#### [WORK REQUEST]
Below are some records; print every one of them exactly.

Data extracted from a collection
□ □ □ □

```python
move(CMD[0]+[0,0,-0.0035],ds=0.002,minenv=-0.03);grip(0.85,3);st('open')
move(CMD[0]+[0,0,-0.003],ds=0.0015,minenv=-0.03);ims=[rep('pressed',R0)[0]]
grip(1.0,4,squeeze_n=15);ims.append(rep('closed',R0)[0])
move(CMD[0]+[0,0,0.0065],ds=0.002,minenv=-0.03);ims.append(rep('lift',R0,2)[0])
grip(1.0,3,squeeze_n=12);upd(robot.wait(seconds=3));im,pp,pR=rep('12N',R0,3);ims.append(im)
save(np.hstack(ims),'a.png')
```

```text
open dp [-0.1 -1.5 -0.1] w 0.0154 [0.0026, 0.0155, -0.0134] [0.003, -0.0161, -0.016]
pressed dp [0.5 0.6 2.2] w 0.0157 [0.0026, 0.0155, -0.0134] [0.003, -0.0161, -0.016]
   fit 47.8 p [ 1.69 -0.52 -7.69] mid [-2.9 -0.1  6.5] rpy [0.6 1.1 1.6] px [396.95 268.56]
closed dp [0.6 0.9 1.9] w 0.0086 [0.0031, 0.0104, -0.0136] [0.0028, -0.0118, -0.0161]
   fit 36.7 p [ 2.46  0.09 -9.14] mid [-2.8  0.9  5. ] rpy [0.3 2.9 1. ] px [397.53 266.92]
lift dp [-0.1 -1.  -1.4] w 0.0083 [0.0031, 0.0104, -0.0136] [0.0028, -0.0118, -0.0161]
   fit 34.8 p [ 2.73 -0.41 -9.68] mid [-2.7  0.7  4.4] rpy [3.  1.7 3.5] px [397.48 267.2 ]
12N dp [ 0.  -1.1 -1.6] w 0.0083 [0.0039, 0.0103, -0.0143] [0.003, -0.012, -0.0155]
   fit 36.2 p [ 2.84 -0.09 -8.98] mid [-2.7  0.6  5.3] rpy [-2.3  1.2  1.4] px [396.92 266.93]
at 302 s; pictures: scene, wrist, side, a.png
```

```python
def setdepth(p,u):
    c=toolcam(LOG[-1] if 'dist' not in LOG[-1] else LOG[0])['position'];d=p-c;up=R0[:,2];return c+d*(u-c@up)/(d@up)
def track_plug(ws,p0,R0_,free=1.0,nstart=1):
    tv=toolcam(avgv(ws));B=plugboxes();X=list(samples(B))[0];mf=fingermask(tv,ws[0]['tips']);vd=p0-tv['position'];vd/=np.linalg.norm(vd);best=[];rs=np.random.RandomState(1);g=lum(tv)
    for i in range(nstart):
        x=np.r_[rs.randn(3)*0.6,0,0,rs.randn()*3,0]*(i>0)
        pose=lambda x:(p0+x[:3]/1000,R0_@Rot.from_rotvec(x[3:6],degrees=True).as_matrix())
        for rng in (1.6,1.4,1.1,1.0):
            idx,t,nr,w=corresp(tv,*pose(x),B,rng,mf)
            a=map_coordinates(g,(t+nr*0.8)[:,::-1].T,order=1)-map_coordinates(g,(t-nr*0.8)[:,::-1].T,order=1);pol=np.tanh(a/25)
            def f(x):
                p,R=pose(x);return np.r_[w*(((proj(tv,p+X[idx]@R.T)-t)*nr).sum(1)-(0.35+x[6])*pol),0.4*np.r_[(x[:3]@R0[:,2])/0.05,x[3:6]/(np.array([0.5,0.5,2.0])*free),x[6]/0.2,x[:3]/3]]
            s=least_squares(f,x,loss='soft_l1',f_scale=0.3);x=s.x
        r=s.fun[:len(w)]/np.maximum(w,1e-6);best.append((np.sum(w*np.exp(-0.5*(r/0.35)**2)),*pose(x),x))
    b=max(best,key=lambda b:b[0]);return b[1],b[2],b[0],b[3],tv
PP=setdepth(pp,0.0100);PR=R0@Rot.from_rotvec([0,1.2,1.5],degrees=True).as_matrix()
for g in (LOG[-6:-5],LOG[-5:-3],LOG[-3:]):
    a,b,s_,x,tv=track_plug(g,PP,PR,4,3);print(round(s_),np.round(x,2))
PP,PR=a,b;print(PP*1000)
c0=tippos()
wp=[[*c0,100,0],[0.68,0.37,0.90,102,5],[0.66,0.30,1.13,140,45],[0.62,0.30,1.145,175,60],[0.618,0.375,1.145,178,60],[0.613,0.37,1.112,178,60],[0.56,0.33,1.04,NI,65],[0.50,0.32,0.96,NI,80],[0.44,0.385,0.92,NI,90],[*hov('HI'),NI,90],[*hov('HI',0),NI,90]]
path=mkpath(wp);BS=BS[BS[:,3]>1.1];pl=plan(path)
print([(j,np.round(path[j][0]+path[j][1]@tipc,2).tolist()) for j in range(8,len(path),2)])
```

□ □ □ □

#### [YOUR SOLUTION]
```python
move(CMD[0]+[0,0,-0.0035],ds=0.002,minenv=-0.03);grip(0.85,3);st('open')
move(CMD[0]+[0,0,-0.003],ds=0.0015,minenv=-0.03);ims=[rep('pressed',R0)[0]]
grip(1.0,4,squeeze_n=15);ims.append(rep('closed',R0)[0])
move(CMD[0]+[0,0,0.0065],ds=0.002,minenv=-0.03);ims.append(rep('lift',R0,2)[0])
grip(1.0,3,squeeze_n=12);upd(robot.wait(seconds=3));im,pp,pR=rep('12N',R0,3);ims.append(im)
save(np.hstack(ims),'a.png')
```

```text
open dp [-0.1 -1.5 -0.1] w 0.0154 [0.0026, 0.0155, -0.0134] [0.003, -0.0161, -0.016]
pressed dp [0.5 0.6 2.2] w 0.0157 [0.0026, 0.0155, -0.0134] [0.003, -0.0161, -0.016]
   fit 47.8 p [ 1.69 -0.52 -7.69] mid [-2.9 -0.1  6.5] rpy [0.6 1.1 1.6] px [396.95 268.56]
closed dp [0.6 0.9 1.9] w 0.0086 [0.0031, 0.0104, -0.0136] [0.0028, -0.0118, -0.0161]
   fit 36.7 p [ 2.46  0.09 -9.14] mid [-2.8  0.9  5. ] rpy [0.3 2.9 1. ] px [397.53 266.92]
lift dp [-0.1 -1.  -1.4] w 0.0083 [0.0031, 0.0104, -0.0136] [0.0028, -0.0118, -0.0161]
   fit 34.8 p [ 2.73 -0.41 -9.68] mid [-2.7  0.7  4.4] rpy [3.  1.7 3.5] px [397.48 267.2 ]
12N dp [ 0.  -1.1 -1.6] w 0.0083 [0.0039, 0.0103, -0.0143] [0.003, -0.012, -0.0155]
   fit 36.2 p [ 2.84 -0.09 -8.98] mid [-2.7  0.6  5.3] rpy [-2.3  1.2  1.4] px [396.92 266.93]
at 302 s; pictures: scene, wrist, side, a.png
```

```python
def setdepth(p,u):
    c=toolcam(LOG[-1] if 'dist' not in LOG[-1] else LOG[0])['position'];d=p-c;up=R0[:,2];return c+d*(u-c@up)/(d@up)
def track_plug(ws,p0,R0_,free=1.0,nstart=1):
    tv=toolcam(avgv(ws));B=plugboxes();X=list(samples(B))[0];mf=fingermask(tv,ws[0]['tips']);vd=p0-tv['position'];vd/=np.linalg.norm(vd);best=[];rs=np.random.RandomState(1);g=lum(tv)
    for i in range(nstart):
        x=np.r_[rs.randn(3)*0.6,0,0,rs.randn()*3,0]*(i>0)
        pose=lambda x:(p0+x[:3]/1000,R0_@Rot.from_rotvec(x[3:6],degrees=True).as_matrix())
        for rng in (1.6,1.4,1.1,1.0):
            idx,t,nr,w=corresp(tv,*pose(x),B,rng,mf)
            a=map_coordinates(g,(t+nr*0.8)[:,::-1].T,order=1)-map_coordinates(g,(t-nr*0.8)[:,::-1].T,order=1);pol=np.tanh(a/25)
            def f(x):
                p,R=pose(x);return np.r_[w*(((proj(tv,p+X[idx]@R.T)-t)*nr).sum(1)-(0.35+x[6])*pol),0.4*np.r_[(x[:3]@R0[:,2])/0.05,x[3:6]/(np.array([0.5,0.5,2.0])*free),x[6]/0.2,x[:3]/3]]
            s=least_squares(f,x,loss='soft_l1',f_scale=0.3);x=s.x
        r=s.fun[:len(w)]/np.maximum(w,1e-6);best.append((np.sum(w*np.exp(-0.5*(r/0.35)**2)),*pose(x),x))
    b=max(best,key=lambda b:b[0]);return b[1],b[2],b[0],b[3],tv
PP=setdepth(pp,0.0100);PR=R0@Rot.from_rotvec([0,1.2,1.5],degrees=True).as_matrix()
for g in (LOG[-6:-5],LOG[-5:-3],LOG[-3:]):
    a,b,s_,x,tv=track_plug(g,PP,PR,4,3);print(round(s_),np.round(x,2))
PP,PR=a,b;print(PP*1000)
c0=tippos()
wp=[[*c0,100,0],[0.68,0.37,0.90,102,5],[0.66,0.30,1.13,140,45],[0.62,0.30,1.145,175,60],[0.618,0.375,1.145,178,60],[0.613,0.37,1.112,178,60],[0.56,0.33,1.04,NI,65],[0.50,0.32,0.96,NI,80],[0.44,0.385,0.92,NI,90],[*hov('HI'),NI,90],[*hov('HI',0),NI,90]]
path=mkpath(wp);BS=BS[BS[:,3]>1.1];pl=plan(path)
print([(j,np.round(path[j][0]+path[j][1]@tipc,2).tolist()) for j in range(8,len(path),2)])
```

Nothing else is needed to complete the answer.